Sollevai lo sguardo sull'orologio a muro, poi tornai ad osservare il libro che stringevo a me come una preziosa reliquia. Il capitolo appena finito si era concluso con una morte davvero inaspettata. La storia, un giallo piuttosto intricato, mi stava prendendo tantissimo e per la cena mancava ancora una mezz'oretta. Contai le pagine del capitolo successivo: diciotto. Sì, ce l'avrei fatta. Sorrisi tra me e me e ricominciai a leggere quando...

«Luna!»

«Che c'è, mamma?» chiesi, cercando di non far trasparire nella mia voce il fastidio dovuto a quella interruzione.

Vivere con i miei a ventitré anni era comodo perché, benché collaborassi nell'amministrazione della casa, non dovevo preoccuparmi delle bollette, della cena ogni sera o delle lavatrici. Ma il prezzo da pagare, l'altra faccia della medaglia, come si suol dire, era la mancanza della libertà di fare quello che volevo, quando lo volevo.
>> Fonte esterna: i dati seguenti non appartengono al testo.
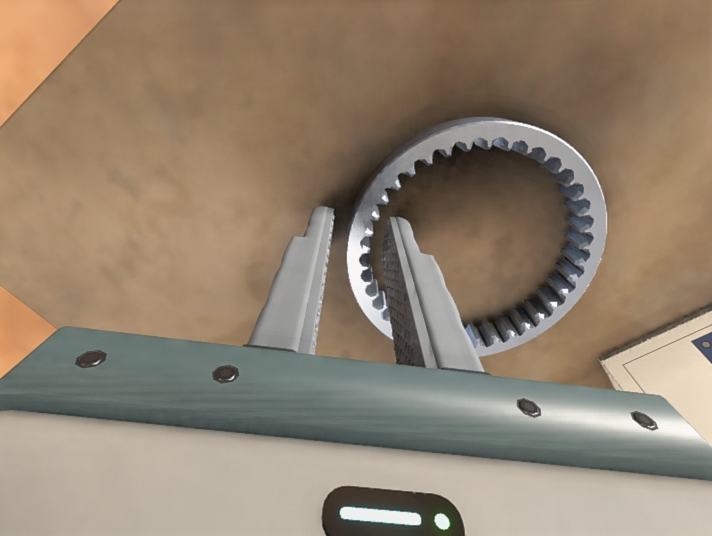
«Vieni un secondo, ti devo parlare» rispose la voce ovattata di mia mamma dall'altra stanza.

Sbuffai, ben consapevole che lei avrebbe avuto da ridire se mi avesse vista farlo: mi ripeteva quotidianamente quando le dessero fastidio i miei sbuffi scocciati.
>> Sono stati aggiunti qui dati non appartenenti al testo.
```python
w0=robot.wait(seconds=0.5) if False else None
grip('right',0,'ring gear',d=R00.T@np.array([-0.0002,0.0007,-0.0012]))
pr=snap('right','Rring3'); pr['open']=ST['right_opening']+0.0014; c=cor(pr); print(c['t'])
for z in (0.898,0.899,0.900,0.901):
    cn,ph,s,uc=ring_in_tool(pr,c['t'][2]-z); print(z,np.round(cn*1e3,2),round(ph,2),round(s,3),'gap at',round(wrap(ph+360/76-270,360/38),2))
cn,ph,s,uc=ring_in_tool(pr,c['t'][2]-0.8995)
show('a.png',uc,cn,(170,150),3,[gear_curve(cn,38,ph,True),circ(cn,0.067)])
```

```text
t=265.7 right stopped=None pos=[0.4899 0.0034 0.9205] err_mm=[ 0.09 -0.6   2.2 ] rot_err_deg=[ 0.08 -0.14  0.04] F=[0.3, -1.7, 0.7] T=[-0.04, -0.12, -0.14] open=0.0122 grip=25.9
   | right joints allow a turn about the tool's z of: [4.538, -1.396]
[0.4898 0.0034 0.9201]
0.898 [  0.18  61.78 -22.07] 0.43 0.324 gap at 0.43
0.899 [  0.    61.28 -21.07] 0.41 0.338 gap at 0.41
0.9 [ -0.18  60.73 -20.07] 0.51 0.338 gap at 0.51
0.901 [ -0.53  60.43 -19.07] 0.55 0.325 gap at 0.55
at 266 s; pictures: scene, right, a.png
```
«Eccomi» dissi andandomi a sedere accanto a lei al tavolo della cucina. La stanza profumava della carne che si stava arrostendo in forno. «Cosa dovevi dirmi?»

«Ha chiamato zia Daniela» iniziò a raccontare torcendosi le mani, sembrava nervosa.

Sua sorella ultimamente aveva accusato qualche problema di salute. Mi augurai che non ci fosse nulla di nuovo di cui preoccuparsi.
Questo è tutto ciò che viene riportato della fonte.